Conveni Pizza

Students: Yoeri van Polanen, Luthfiandra Ardana, Dennis Velthuijzen, Muhammad Gamal Alfauza

Lessons learned

The robotlab had several limitations that changed our simulated setup from the setup at Conveni:

  • There is one small robot arm available with limited reach and cannot reach the ground.
    • It was decided to use the crates and dolly as offset instead of a block to ensure that any movements of the dolly’s and crates would be simulated.
  • There is limited space in the robotlab.
    • Only a dolly and 10 crates were brought in for testing. The official setup has rollies (double sized rollies) and about 44 crates total.

This caused our setup to be a lot smaller than the one at Conveni.

In the program you can enter the amount of crates available for testing purposes and the program only works for dollies at the moment. In practice, with a bigger robot arm, you could set the amount of crates in each cycle to a static 22 crates for one side of the rolly and rerun the program again with an offset for the next 22 crates.

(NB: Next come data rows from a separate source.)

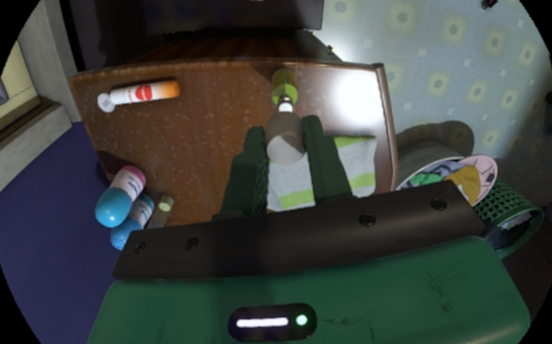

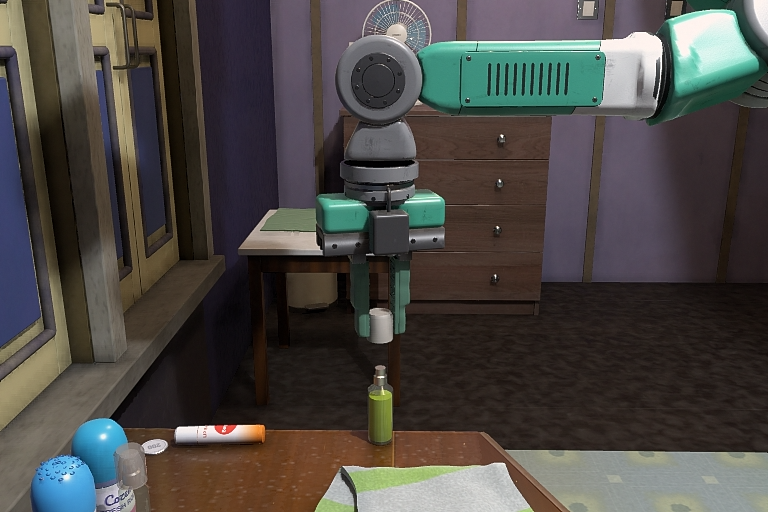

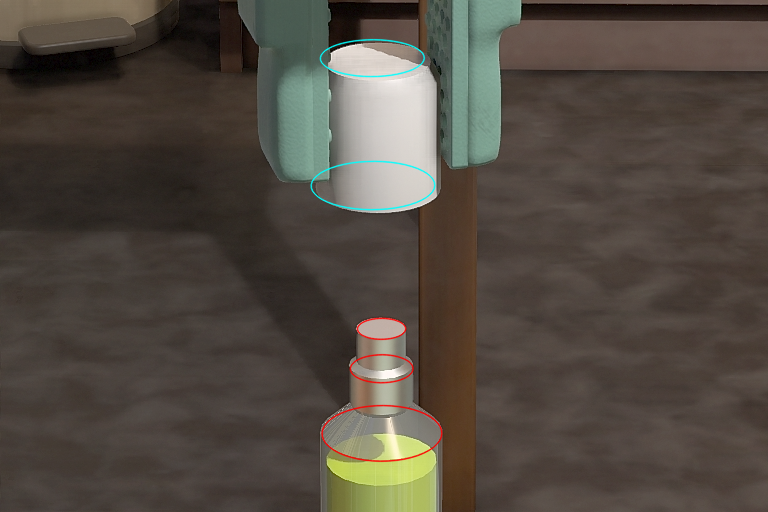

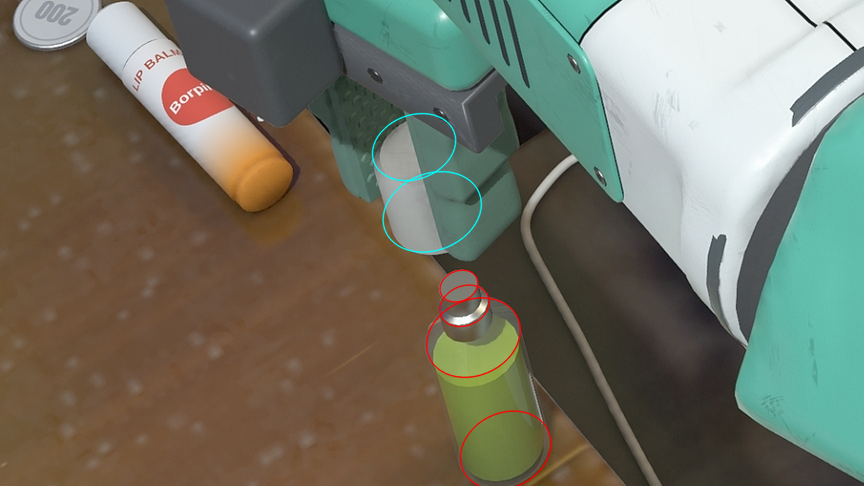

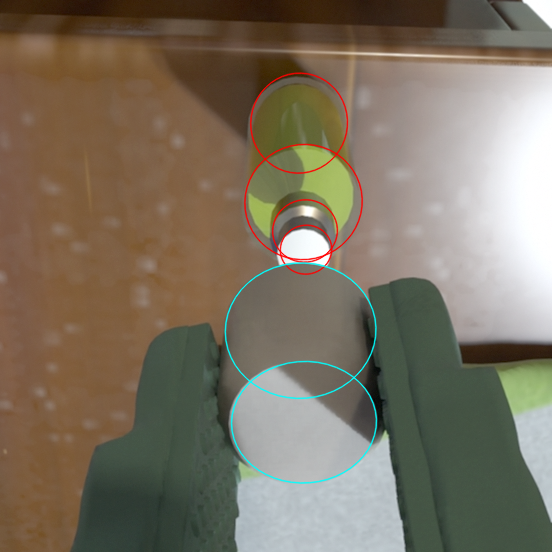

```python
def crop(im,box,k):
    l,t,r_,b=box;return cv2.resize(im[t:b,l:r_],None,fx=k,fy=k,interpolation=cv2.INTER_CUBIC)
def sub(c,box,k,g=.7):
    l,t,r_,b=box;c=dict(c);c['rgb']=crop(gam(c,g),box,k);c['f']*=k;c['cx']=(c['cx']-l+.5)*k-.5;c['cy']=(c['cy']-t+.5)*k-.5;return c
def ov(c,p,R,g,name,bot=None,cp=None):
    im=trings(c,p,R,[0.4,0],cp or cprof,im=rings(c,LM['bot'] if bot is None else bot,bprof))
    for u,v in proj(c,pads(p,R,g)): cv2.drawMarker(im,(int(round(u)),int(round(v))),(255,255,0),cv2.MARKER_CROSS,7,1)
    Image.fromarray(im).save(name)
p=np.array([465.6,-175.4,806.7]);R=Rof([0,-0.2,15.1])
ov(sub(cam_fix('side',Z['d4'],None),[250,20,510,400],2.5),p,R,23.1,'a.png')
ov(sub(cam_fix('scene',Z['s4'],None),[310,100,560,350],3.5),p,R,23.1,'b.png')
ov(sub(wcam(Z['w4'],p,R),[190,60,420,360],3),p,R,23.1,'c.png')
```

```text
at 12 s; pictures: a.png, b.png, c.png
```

The program allows the user to set the time taken for each movement action, allowing the robot to scale it’s speed automatically to different distances caused by height difference at the pickup and dropoff points. However, this speed is limited by the maximum speed hardcoded in the robot. The current maximum speed is around 12 seconds per crate. (2 pizza’s per crate, 6 seconds per pizza. A total of 10 pizza’s per minute.)

This maximum speed also prevents us from completing the preferred speed of 24 pizza’s processed per minute. As maximum torque, acceleration and collision errors occur and certain processes, like the crate locking in place with gravity and the pizza’s falling into the crate take time.
To solve this issue, either the maximum speeds of the robot need to be much higher and optimized, or a secondary arm needs to be used.

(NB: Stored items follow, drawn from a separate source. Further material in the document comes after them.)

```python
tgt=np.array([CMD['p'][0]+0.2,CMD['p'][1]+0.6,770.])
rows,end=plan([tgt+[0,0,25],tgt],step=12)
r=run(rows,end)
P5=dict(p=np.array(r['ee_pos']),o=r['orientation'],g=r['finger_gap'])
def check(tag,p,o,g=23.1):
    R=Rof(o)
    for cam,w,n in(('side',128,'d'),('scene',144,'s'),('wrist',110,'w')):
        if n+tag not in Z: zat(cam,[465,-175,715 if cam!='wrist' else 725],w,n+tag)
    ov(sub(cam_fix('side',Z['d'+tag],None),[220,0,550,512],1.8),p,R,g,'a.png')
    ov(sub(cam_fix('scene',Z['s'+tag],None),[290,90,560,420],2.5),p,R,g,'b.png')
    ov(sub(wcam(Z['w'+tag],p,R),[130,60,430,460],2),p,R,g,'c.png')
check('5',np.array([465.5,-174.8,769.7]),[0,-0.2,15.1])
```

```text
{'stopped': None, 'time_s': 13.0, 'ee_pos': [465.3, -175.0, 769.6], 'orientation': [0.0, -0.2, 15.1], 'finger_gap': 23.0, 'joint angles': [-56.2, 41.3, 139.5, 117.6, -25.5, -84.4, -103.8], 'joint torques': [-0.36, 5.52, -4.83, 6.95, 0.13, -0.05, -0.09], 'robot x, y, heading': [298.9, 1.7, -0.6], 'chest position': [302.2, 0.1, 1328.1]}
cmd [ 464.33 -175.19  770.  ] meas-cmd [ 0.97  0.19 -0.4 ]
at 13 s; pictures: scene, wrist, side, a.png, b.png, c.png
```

Another problem that occurred is that the second pizza is not allowed to ‘slide over’ the first pizza when coming off the conveyor belt. The sliding action can cause the second pizza to get stuck on the first pizza, preventing it from falling into the crate properly. To solve this, we first catch the first pizza. Afterwards we move the crate under the conveyor belt to catch the second pizza.
Then we slowly move the crate backwards to make sure the second pizza is in the crate properly.

To help with the catching process and the reduced pizza’s per minute speed, a buffer was added to the conveyor belt. However, it was discovered that the robot computer (PLC) only outputs 24VDC voltages for signals, switches and other external components. This can be brought down with a single 24VDC to 5VDC converter, but a second one converter cannot be connected. The robot will give out errors then. This may be a bug in the Doosan system. A workaround was made with relays.

Lastly, the robot movement of the robot arm causes the table it is attached to to move slightly when in use. This forced us to attach the pickup point and the dropoffpoint to the table to move with the robot. In a practical scenario, a bigger robot arm just needs to be bolted to the ground and the pickup and dropoff points need to have clear slots for the rollies to slot into.

To summarize:

  • The simulated setup is smaller due to space constraints and limited robot arm reach.
  • The program has been made modular to easily handle more or less crates.
  • The program can automatically change it’s movement speeds depending on the required distance to travel.
  • The speed of the process cannot reach the preferred 24 pizza’s per minute due to limitations of the robot speed and available tools.
    • The current maximum speed is 10 pizza’s per minute.
    • Perhaps a second arm or faster robot can resolve this.
  • The pizza’s are very bad at sliding over each other, so the crate must be placed under the conveyor belt to catch the second pizza.
  • The robot PLC outputs only 24VDC. Scaling down this voltage can be done, but is hard due to a possible bug in the Doosan system.
  • The pickup and dropoff points need to be fixed and calibrated for the first setup. The robot arm must also be bolted to the ground.